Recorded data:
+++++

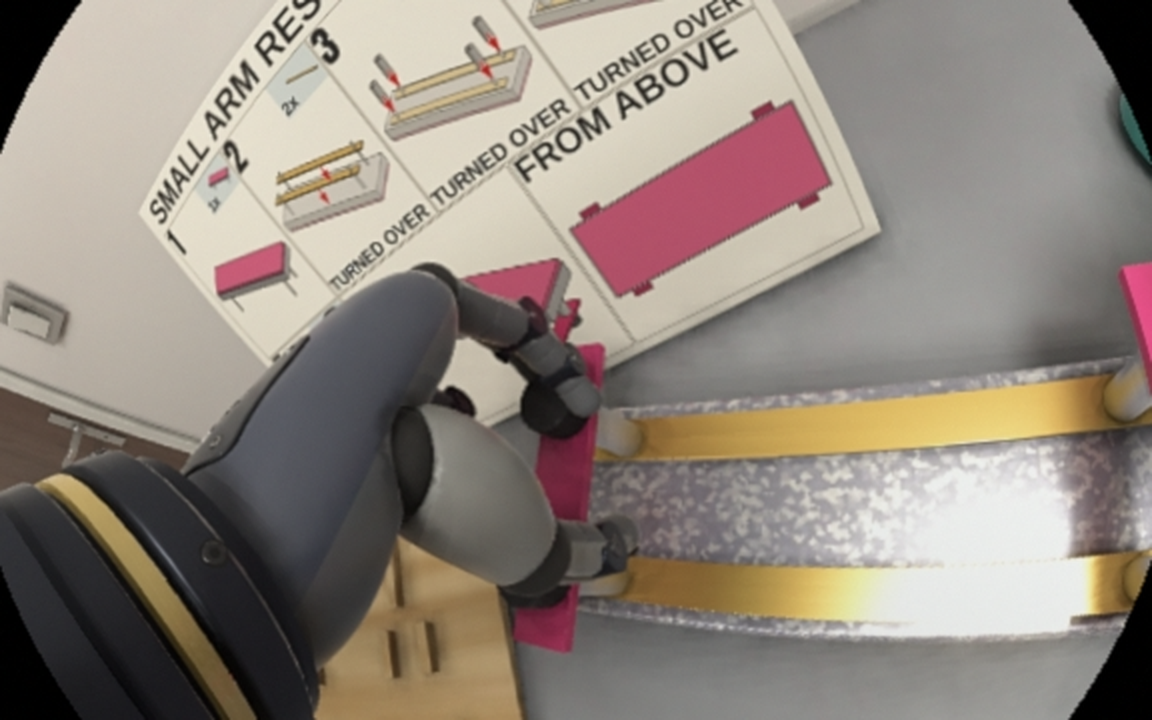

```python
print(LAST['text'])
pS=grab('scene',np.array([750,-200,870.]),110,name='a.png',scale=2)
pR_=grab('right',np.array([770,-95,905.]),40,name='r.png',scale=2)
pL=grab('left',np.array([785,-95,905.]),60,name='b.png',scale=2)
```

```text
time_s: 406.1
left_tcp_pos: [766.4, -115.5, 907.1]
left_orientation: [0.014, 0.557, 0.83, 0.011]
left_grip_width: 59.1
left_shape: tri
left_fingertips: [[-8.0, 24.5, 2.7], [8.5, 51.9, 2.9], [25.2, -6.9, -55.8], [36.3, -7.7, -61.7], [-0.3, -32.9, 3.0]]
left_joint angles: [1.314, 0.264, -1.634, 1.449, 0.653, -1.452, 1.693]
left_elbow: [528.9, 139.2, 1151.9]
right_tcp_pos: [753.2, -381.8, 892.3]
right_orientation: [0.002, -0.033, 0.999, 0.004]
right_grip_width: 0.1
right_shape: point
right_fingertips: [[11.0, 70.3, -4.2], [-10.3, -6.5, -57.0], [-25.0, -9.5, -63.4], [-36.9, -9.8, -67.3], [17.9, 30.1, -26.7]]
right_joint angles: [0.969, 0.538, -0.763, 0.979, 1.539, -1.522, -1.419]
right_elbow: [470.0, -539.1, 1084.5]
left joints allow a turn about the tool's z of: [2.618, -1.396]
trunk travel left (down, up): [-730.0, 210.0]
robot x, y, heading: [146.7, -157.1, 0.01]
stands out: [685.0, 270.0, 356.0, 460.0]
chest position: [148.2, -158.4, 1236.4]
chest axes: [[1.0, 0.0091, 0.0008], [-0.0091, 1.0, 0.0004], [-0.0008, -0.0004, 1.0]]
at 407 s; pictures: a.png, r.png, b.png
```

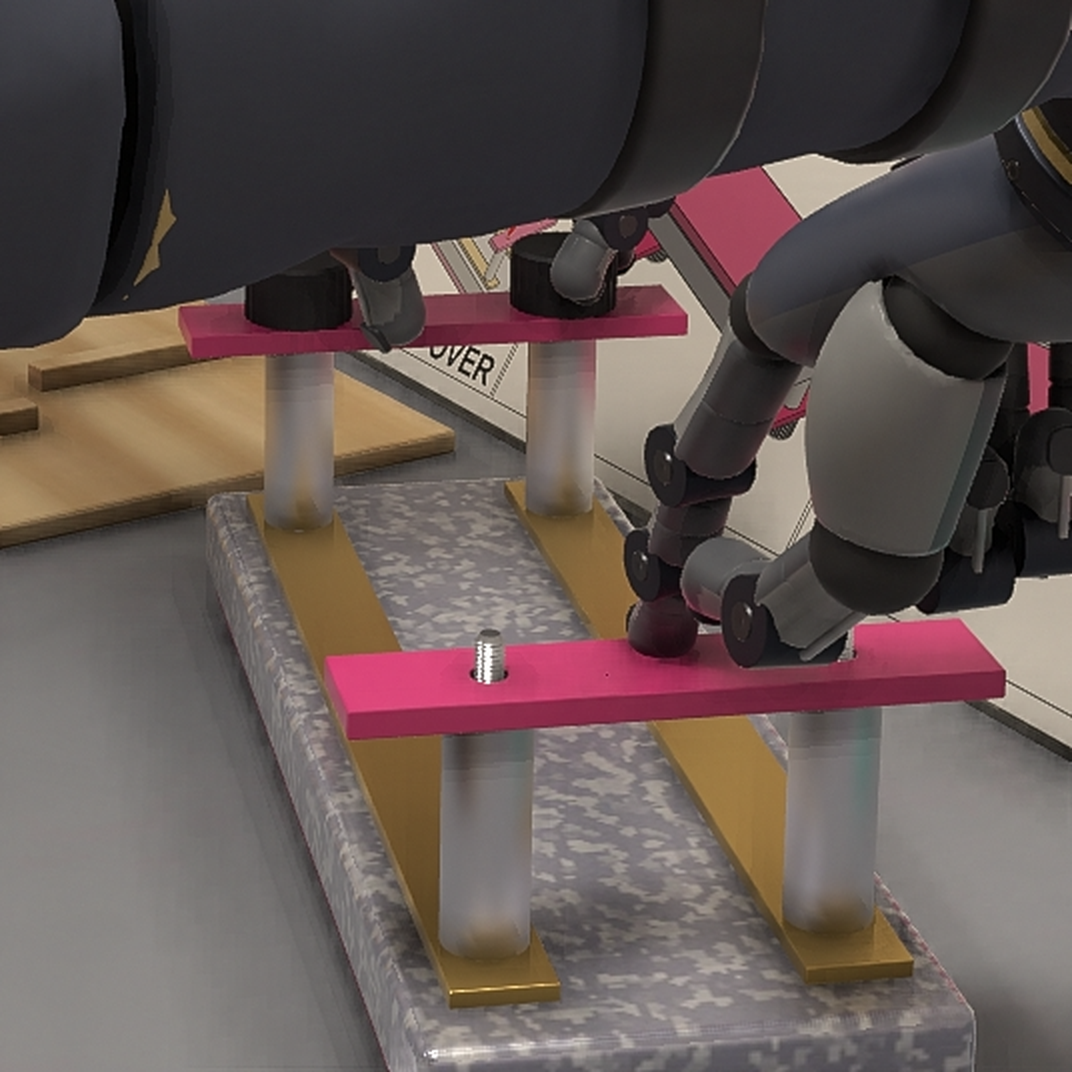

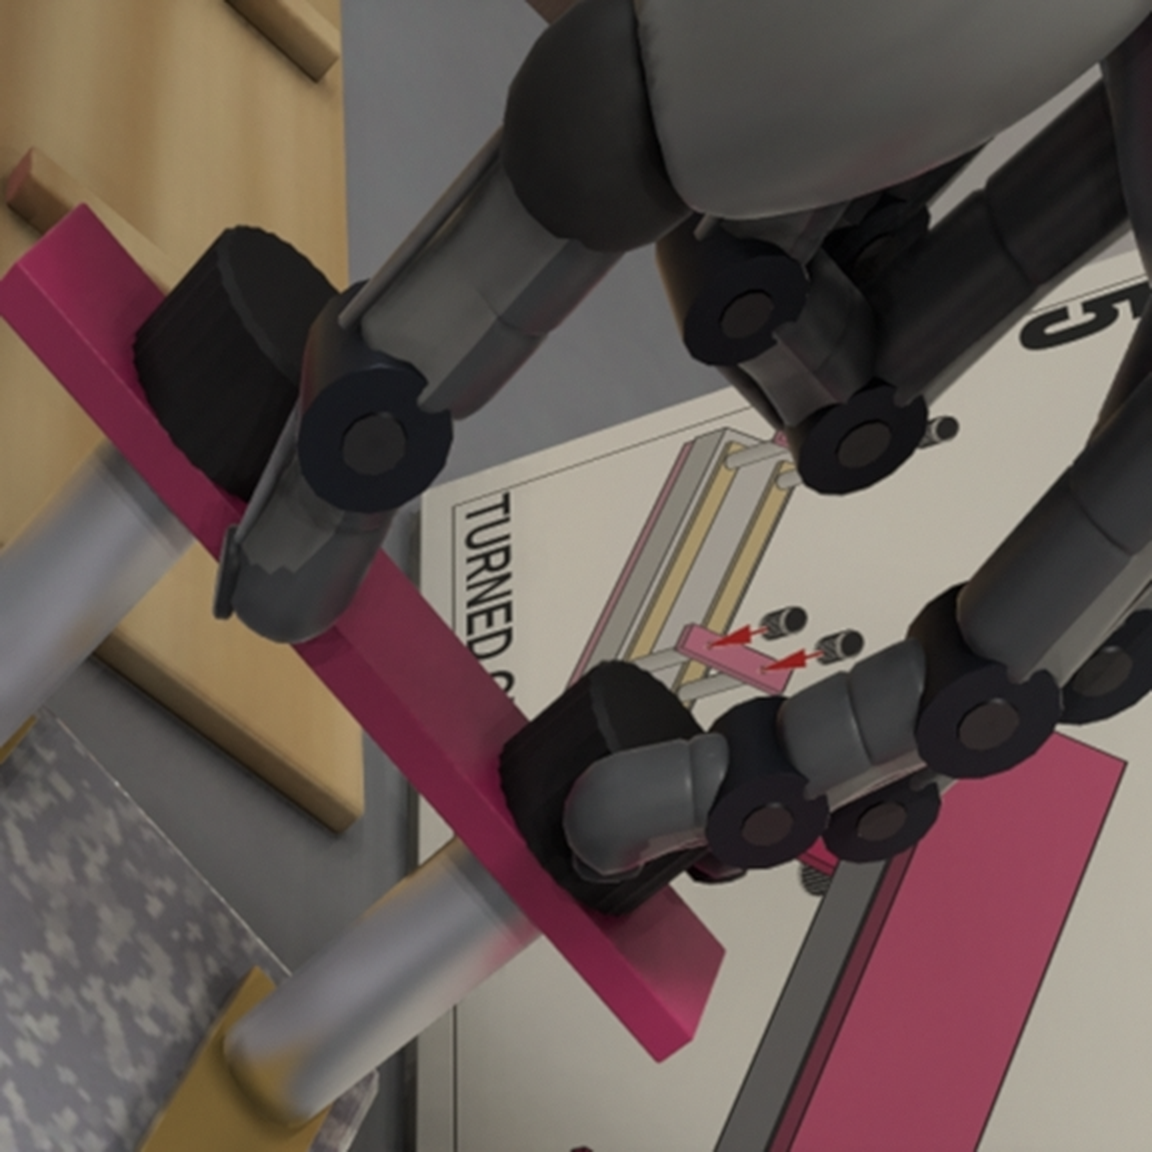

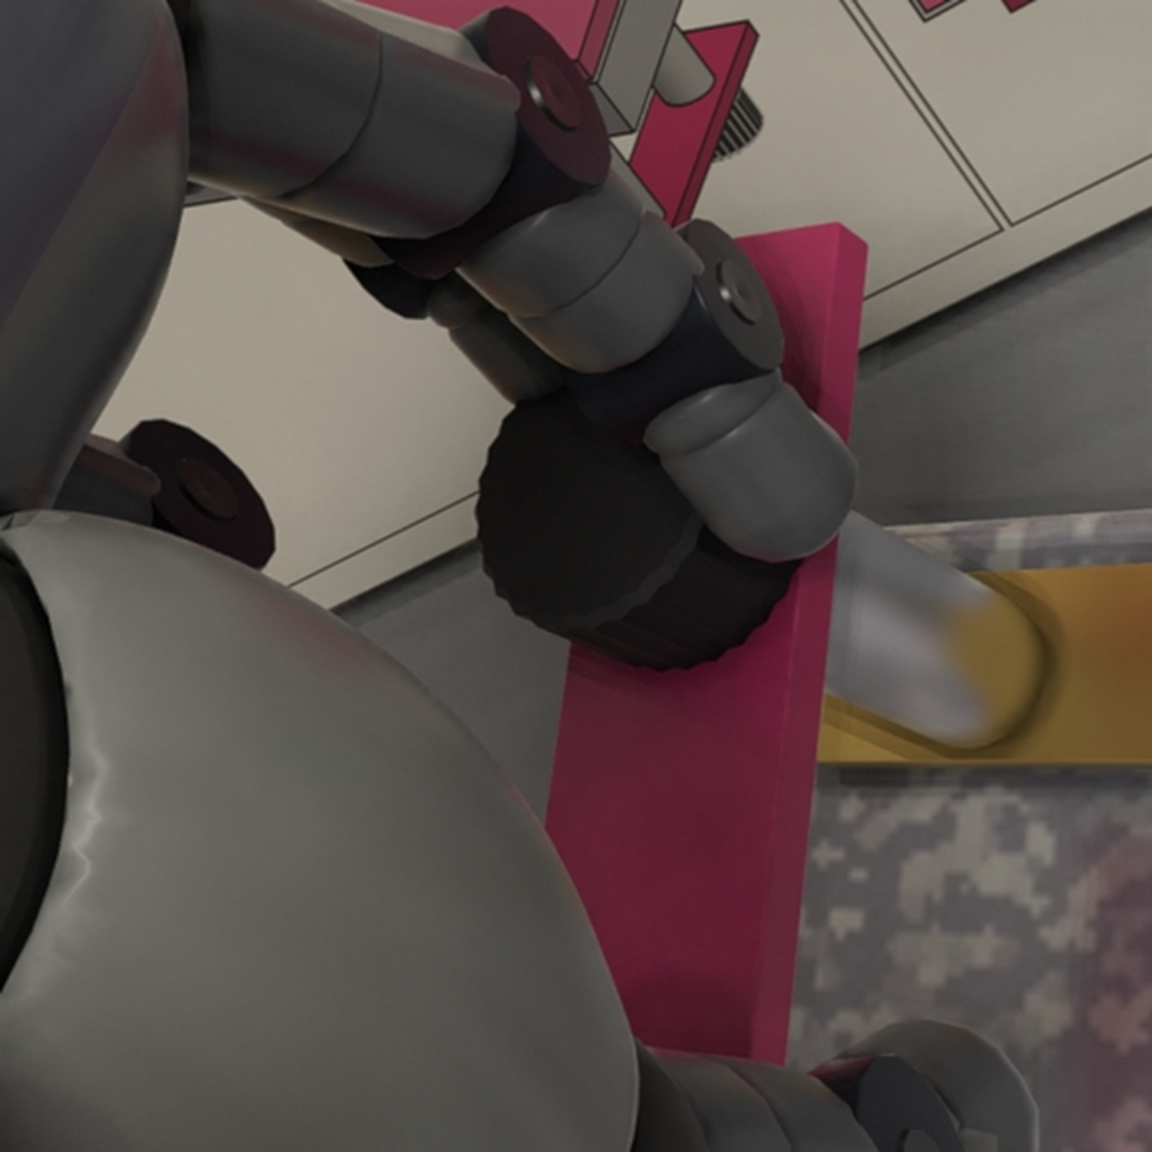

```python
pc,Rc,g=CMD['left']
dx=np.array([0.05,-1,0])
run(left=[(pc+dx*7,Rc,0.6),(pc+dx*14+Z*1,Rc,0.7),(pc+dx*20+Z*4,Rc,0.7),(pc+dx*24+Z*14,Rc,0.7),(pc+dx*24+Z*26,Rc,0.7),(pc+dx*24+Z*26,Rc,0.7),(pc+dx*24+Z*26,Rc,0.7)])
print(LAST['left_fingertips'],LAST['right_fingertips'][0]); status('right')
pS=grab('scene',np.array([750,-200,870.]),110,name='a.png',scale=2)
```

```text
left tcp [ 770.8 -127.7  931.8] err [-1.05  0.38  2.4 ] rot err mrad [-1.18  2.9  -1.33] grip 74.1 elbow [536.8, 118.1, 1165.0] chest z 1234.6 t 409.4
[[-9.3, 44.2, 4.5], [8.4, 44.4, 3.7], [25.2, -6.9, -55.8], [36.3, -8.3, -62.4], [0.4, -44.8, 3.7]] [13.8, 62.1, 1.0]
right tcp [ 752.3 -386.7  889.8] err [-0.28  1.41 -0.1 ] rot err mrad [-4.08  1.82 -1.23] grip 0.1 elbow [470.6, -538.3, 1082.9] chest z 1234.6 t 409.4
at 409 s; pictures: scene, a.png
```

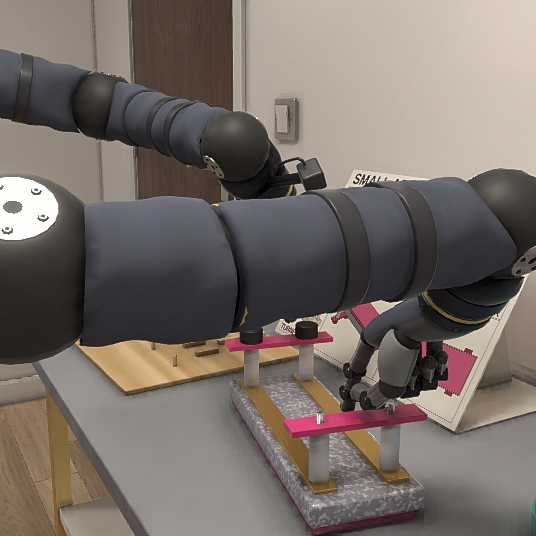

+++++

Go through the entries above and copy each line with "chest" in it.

chest position: [148.2, -158.4, 1236.4]
chest axes: [[1.0, 0.0091, 0.0008], [-0.0091, 1.0, 0.0004], [-0.0008, -0.0004, 1.0]]
left tcp [ 770.8 -127.7  931.8] err [-1.05  0.38  2.4 ] rot err mrad [-1.18  2.9  -1.33] grip 74.1 elbow [536.8, 118.1, 1165.0] chest z 1234.6 t 409.4
right tcp [ 752.3 -386.7  889.8] err [-0.28  1.41 -0.1 ] rot err mrad [-4.08  1.82 -1.23] grip 0.1 elbow [470.6, -538.3, 1082.9] chest z 1234.6 t 409.4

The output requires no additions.